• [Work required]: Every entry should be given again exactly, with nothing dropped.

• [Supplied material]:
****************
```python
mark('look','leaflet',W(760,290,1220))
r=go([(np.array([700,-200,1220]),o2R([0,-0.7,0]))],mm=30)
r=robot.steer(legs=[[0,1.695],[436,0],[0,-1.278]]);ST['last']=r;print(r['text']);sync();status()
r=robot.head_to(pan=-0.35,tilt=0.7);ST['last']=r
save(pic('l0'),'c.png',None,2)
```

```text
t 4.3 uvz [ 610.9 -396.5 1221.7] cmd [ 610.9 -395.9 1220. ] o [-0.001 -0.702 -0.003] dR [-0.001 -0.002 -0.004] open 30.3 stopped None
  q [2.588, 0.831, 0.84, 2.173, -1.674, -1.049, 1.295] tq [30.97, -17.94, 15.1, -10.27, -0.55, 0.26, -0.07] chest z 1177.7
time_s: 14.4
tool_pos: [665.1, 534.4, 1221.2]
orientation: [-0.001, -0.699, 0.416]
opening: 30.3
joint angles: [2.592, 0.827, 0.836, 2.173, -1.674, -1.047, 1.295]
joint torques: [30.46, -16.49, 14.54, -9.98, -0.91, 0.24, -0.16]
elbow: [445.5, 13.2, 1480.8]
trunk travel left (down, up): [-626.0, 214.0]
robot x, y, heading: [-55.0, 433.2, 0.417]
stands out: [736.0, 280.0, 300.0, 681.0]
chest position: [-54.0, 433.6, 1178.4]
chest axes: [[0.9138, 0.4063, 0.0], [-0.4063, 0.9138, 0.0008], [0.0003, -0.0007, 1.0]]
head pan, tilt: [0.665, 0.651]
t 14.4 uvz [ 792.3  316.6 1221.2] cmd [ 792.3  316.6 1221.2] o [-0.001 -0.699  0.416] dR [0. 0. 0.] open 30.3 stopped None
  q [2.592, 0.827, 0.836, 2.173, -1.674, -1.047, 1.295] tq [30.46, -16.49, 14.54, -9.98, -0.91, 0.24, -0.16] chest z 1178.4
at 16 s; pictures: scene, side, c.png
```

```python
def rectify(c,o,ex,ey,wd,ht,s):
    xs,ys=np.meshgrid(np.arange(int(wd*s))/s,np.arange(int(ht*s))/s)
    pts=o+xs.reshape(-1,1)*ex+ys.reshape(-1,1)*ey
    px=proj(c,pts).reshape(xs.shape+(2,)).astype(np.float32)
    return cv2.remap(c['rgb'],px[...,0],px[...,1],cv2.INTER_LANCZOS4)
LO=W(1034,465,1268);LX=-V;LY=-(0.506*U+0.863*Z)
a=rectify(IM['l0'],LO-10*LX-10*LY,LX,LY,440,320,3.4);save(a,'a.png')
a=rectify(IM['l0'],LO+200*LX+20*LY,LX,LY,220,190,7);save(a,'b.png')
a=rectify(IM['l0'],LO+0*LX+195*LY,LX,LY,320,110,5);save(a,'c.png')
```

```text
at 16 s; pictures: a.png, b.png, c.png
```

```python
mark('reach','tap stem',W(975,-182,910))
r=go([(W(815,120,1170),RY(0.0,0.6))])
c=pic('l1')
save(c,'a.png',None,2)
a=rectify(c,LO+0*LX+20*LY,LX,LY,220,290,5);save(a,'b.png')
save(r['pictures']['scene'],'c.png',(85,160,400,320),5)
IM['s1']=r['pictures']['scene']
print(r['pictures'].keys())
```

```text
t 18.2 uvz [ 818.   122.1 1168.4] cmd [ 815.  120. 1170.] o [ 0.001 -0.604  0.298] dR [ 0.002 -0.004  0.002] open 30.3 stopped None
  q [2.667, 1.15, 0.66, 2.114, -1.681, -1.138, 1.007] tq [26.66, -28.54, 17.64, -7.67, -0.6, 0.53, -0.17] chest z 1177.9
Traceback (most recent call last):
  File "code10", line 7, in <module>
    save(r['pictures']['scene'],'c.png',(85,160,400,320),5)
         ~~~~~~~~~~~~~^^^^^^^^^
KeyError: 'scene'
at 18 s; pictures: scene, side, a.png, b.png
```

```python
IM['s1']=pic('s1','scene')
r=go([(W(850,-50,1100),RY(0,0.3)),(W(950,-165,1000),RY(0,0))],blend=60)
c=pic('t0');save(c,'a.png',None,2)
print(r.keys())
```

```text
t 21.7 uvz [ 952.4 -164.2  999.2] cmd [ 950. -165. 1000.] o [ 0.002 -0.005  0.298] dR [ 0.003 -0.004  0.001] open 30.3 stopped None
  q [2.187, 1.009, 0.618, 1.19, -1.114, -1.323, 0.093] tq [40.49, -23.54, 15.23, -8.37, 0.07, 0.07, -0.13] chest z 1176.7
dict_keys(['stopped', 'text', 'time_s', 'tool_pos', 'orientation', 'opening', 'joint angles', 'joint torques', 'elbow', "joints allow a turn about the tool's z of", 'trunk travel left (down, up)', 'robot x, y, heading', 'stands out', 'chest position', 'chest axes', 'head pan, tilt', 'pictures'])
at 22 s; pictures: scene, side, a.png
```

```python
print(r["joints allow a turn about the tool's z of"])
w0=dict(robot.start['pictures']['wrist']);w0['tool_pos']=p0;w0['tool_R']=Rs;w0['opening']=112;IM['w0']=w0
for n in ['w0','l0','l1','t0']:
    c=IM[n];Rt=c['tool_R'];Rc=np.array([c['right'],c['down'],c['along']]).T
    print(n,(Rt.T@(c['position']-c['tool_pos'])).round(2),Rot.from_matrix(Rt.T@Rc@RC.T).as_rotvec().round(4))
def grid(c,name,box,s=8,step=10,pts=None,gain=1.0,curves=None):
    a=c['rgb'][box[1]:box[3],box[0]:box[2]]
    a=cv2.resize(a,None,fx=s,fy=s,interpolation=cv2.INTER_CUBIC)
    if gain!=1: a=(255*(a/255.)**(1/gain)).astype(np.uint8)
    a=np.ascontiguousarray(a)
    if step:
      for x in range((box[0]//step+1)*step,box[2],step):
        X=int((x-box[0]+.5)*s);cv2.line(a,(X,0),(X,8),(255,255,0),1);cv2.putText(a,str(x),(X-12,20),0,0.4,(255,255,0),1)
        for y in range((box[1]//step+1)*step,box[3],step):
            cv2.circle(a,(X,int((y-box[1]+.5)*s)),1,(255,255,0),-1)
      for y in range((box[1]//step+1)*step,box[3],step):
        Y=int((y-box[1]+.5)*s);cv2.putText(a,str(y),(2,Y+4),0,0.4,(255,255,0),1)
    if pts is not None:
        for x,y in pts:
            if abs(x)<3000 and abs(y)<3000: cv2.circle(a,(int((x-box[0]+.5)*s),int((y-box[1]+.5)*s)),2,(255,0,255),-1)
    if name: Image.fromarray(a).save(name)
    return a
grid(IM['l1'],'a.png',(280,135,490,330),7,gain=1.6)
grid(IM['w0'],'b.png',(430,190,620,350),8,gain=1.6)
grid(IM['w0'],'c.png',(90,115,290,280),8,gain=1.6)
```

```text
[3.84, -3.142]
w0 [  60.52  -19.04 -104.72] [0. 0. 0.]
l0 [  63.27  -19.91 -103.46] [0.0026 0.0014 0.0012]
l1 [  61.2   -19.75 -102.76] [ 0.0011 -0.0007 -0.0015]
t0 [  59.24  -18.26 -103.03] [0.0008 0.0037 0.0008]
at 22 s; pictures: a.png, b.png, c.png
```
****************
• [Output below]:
```python
mark('look','leaflet',W(760,290,1220))
r=go([(np.array([700,-200,1220]),o2R([0,-0.7,0]))],mm=30)
r=robot.steer(legs=[[0,1.695],[436,0],[0,-1.278]]);ST['last']=r;print(r['text']);sync();status()
r=robot.head_to(pan=-0.35,tilt=0.7);ST['last']=r
save(pic('l0'),'c.png',None,2)
```

```text
t 4.3 uvz [ 610.9 -396.5 1221.7] cmd [ 610.9 -395.9 1220. ] o [-0.001 -0.702 -0.003] dR [-0.001 -0.002 -0.004] open 30.3 stopped None
  q [2.588, 0.831, 0.84, 2.173, -1.674, -1.049, 1.295] tq [30.97, -17.94, 15.1, -10.27, -0.55, 0.26, -0.07] chest z 1177.7
time_s: 14.4
tool_pos: [665.1, 534.4, 1221.2]
orientation: [-0.001, -0.699, 0.416]
opening: 30.3
joint angles: [2.592, 0.827, 0.836, 2.173, -1.674, -1.047, 1.295]
joint torques: [30.46, -16.49, 14.54, -9.98, -0.91, 0.24, -0.16]
elbow: [445.5, 13.2, 1480.8]
trunk travel left (down, up): [-626.0, 214.0]
robot x, y, heading: [-55.0, 433.2, 0.417]
stands out: [736.0, 280.0, 300.0, 681.0]
chest position: [-54.0, 433.6, 1178.4]
chest axes: [[0.9138, 0.4063, 0.0], [-0.4063, 0.9138, 0.0008], [0.0003, -0.0007, 1.0]]
head pan, tilt: [0.665, 0.651]
t 14.4 uvz [ 792.3  316.6 1221.2] cmd [ 792.3  316.6 1221.2] o [-0.001 -0.699  0.416] dR [0. 0. 0.] open 30.3 stopped None
  q [2.592, 0.827, 0.836, 2.173, -1.674, -1.047, 1.295] tq [30.46, -16.49, 14.54, -9.98, -0.91, 0.24, -0.16] chest z 1178.4
at 16 s; pictures: scene, side, c.png
```

```python
def rectify(c,o,ex,ey,wd,ht,s):
    xs,ys=np.meshgrid(np.arange(int(wd*s))/s,np.arange(int(ht*s))/s)
    pts=o+xs.reshape(-1,1)*ex+ys.reshape(-1,1)*ey
    px=proj(c,pts).reshape(xs.shape+(2,)).astype(np.float32)
    return cv2.remap(c['rgb'],px[...,0],px[...,1],cv2.INTER_LANCZOS4)
LO=W(1034,465,1268);LX=-V;LY=-(0.506*U+0.863*Z)
a=rectify(IM['l0'],LO-10*LX-10*LY,LX,LY,440,320,3.4);save(a,'a.png')
a=rectify(IM['l0'],LO+200*LX+20*LY,LX,LY,220,190,7);save(a,'b.png')
a=rectify(IM['l0'],LO+0*LX+195*LY,LX,LY,320,110,5);save(a,'c.png')
```

```text
at 16 s; pictures: a.png, b.png, c.png
```

```python
mark('reach','tap stem',W(975,-182,910))
r=go([(W(815,120,1170),RY(0.0,0.6))])
c=pic('l1')
save(c,'a.png',None,2)
a=rectify(c,LO+0*LX+20*LY,LX,LY,220,290,5);save(a,'b.png')
save(r['pictures']['scene'],'c.png',(85,160,400,320),5)
IM['s1']=r['pictures']['scene']
print(r['pictures'].keys())
```

```text
t 18.2 uvz [ 818.   122.1 1168.4] cmd [ 815.  120. 1170.] o [ 0.001 -0.604  0.298] dR [ 0.002 -0.004  0.002] open 30.3 stopped None
  q [2.667, 1.15, 0.66, 2.114, -1.681, -1.138, 1.007] tq [26.66, -28.54, 17.64, -7.67, -0.6, 0.53, -0.17] chest z 1177.9
Traceback (most recent call last):
  File "code10", line 7, in <module>
    save(r['pictures']['scene'],'c.png',(85,160,400,320),5)
         ~~~~~~~~~~~~~^^^^^^^^^
KeyError: 'scene'
at 18 s; pictures: scene, side, a.png, b.png
```

```python
IM['s1']=pic('s1','scene')
r=go([(W(850,-50,1100),RY(0,0.3)),(W(950,-165,1000),RY(0,0))],blend=60)
c=pic('t0');save(c,'a.png',None,2)
print(r.keys())
```

```text
t 21.7 uvz [ 952.4 -164.2  999.2] cmd [ 950. -165. 1000.] o [ 0.002 -0.005  0.298] dR [ 0.003 -0.004  0.001] open 30.3 stopped None
  q [2.187, 1.009, 0.618, 1.19, -1.114, -1.323, 0.093] tq [40.49, -23.54, 15.23, -8.37, 0.07, 0.07, -0.13] chest z 1176.7
dict_keys(['stopped', 'text', 'time_s', 'tool_pos', 'orientation', 'opening', 'joint angles', 'joint torques', 'elbow', "joints allow a turn about the tool's z of", 'trunk travel left (down, up)', 'robot x, y, heading', 'stands out', 'chest position', 'chest axes', 'head pan, tilt', 'pictures'])
at 22 s; pictures: scene, side, a.png
```

```python
print(r["joints allow a turn about the tool's z of"])
w0=dict(robot.start['pictures']['wrist']);w0['tool_pos']=p0;w0['tool_R']=Rs;w0['opening']=112;IM['w0']=w0
for n in ['w0','l0','l1','t0']:
    c=IM[n];Rt=c['tool_R'];Rc=np.array([c['right'],c['down'],c['along']]).T
    print(n,(Rt.T@(c['position']-c['tool_pos'])).round(2),Rot.from_matrix(Rt.T@Rc@RC.T).as_rotvec().round(4))
def grid(c,name,box,s=8,step=10,pts=None,gain=1.0,curves=None):
    a=c['rgb'][box[1]:box[3],box[0]:box[2]]
    a=cv2.resize(a,None,fx=s,fy=s,interpolation=cv2.INTER_CUBIC)
    if gain!=1: a=(255*(a/255.)**(1/gain)).astype(np.uint8)
    a=np.ascontiguousarray(a)
    if step:
      for x in range((box[0]//step+1)*step,box[2],step):
        X=int((x-box[0]+.5)*s);cv2.line(a,(X,0),(X,8),(255,255,0),1);cv2.putText(a,str(x),(X-12,20),0,0.4,(255,255,0),1)
        for y in range((box[1]//step+1)*step,box[3],step):
            cv2.circle(a,(X,int((y-box[1]+.5)*s)),1,(255,255,0),-1)
      for y in range((box[1]//step+1)*step,box[3],step):
        Y=int((y-box[1]+.5)*s);cv2.putText(a,str(y),(2,Y+4),0,0.4,(255,255,0),1)
    if pts is not None:
        for x,y in pts:
            if abs(x)<3000 and abs(y)<3000: cv2.circle(a,(int((x-box[0]+.5)*s),int((y-box[1]+.5)*s)),2,(255,0,255),-1)
    if name: Image.fromarray(a).save(name)
    return a
grid(IM['l1'],'a.png',(280,135,490,330),7,gain=1.6)
grid(IM['w0'],'b.png',(430,190,620,350),8,gain=1.6)
grid(IM['w0'],'c.png',(90,115,290,280),8,gain=1.6)
```

```text
[3.84, -3.142]
w0 [  60.52  -19.04 -104.72] [0. 0. 0.]
l0 [  63.27  -19.91 -103.46] [0.0026 0.0014 0.0012]
l1 [  61.2   -19.75 -102.76] [ 0.0011 -0.0007 -0.0015]
t0 [  59.24  -18.26 -103.03] [0.0008 0.0037 0.0008]
at 22 s; pictures: a.png, b.png, c.png
```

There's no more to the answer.